There are ways around this limitation of BLE:
1. A few bytes of data can be stuffed in BLE advertising, so the sensor can communicate without a connection in the Ant style. To my knowledge, none of the Ant+-replacing profiles support this.
2. The sensor can basically run multiple instances of bluetooth stack at the same time to connect to multiple central devices. This basically doubles the resource usage, and good luck determining if your sensor supports this without trying it.
#2 appears to be the path forward. A few sensors support it already, and the next generation of radio SOCs will make the resource requirements less onerous.
Maybe encryption isn't important for you, but it is for some people, especially professional athletes. Imagine a Tour De France rider or their follow car being able to read the heart rate of their competitor - this could easily inform their strategy.
Imagine a Tour de France team who spends millions of dollars being unwilling to find a company to build them a custom monitor that supports heart rate monitoring with an encrypted data stream if they can’t find one off the shelf.
30 seconds of searching shows me the polar h10 is already multiprotocol and supports Bluetooth.
Good handshakes are actually hard. There's no UI on these gadgets, and often not even a single button! Consider going to a public gym and wanting your heartrate to show on the exercise bike -- you'll be pairing it right there, in public.
Radio transmit is expensive power-wise. The numbers I'm seeing for BLE energy per bit are all over the place, but the numbers I found for some SHA3 testing say that even with a pretty old chip fab you can make a circuit that encrypts more than 10 bytes per nanojoule. That's a pretty small tax.

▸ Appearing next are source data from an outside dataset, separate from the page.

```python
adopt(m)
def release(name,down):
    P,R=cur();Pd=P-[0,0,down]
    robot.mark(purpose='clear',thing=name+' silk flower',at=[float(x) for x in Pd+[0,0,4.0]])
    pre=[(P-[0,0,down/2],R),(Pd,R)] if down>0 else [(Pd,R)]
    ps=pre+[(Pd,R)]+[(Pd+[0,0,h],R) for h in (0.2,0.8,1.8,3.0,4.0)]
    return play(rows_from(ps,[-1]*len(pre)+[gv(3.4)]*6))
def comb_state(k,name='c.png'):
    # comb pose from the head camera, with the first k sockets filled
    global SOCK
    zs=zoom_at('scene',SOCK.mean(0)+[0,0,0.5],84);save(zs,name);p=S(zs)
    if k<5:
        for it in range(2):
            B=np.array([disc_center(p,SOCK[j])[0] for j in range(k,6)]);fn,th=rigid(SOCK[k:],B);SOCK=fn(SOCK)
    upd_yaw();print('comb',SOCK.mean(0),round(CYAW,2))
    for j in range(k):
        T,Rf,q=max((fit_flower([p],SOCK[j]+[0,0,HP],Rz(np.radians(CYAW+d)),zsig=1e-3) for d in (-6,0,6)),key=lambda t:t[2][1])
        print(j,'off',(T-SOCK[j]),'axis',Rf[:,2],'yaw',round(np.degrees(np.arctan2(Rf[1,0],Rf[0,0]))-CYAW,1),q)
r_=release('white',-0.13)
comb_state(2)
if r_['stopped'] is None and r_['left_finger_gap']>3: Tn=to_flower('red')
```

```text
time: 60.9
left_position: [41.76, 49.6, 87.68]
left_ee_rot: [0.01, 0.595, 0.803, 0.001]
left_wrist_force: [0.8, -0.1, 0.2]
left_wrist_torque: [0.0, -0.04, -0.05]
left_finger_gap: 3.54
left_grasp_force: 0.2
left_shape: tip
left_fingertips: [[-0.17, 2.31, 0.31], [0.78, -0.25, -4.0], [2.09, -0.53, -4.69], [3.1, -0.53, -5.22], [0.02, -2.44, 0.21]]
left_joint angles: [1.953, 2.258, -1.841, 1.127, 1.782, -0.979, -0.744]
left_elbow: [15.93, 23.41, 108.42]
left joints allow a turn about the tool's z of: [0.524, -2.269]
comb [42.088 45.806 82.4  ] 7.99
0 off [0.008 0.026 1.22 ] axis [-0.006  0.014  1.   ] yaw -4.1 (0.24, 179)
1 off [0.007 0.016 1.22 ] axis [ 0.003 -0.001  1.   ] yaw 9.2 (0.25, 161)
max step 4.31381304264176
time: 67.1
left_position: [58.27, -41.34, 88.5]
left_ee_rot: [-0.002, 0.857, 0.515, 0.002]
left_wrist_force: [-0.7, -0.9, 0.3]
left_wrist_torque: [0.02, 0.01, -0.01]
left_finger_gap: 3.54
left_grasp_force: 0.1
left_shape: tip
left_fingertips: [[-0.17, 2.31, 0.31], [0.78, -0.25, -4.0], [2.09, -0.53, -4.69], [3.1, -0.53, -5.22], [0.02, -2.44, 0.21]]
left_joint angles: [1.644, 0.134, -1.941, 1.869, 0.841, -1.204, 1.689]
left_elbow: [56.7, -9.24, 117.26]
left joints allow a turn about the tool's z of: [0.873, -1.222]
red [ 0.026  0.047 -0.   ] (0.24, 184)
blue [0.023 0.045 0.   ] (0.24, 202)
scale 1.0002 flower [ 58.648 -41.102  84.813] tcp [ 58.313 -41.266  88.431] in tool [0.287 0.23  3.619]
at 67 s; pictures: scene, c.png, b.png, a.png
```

Wireless shifters only transmit when you press a button. Power consumption is higher with other sensors that transmit continuously at 1Hz: heart rate, running foot pods, wheel speed, cadence, etc.
It's health and presence info. In surveillance capitalism your or your flat neighbour's devices might capture it, upload to cloud and sell it, the buyer of the info might combine it with location data etc to bind it to your identity, and sell it onwards.
The next time you buy health insurance or are involved in a court case the data may be used against your interests. (probably someone can invent a still more nefarious scenario)
And there is still no BLE replacement for Garmin "Tempe" sensor: no ultra-small rugged temperature sensor on the market (or I cannot find one! If you could point me to one, I will be very grateful!)
On the other hand, all Android phones dropped ANT+ support after approximately Android 9. My old Xiaomi Mi A1 supported ANT+ till some major update, my next phone (Samsung A72) didn't support it from the beginning, my current Pixel 8 Pro doesn't support it too. You need true "head unit" and cannot use phone as one.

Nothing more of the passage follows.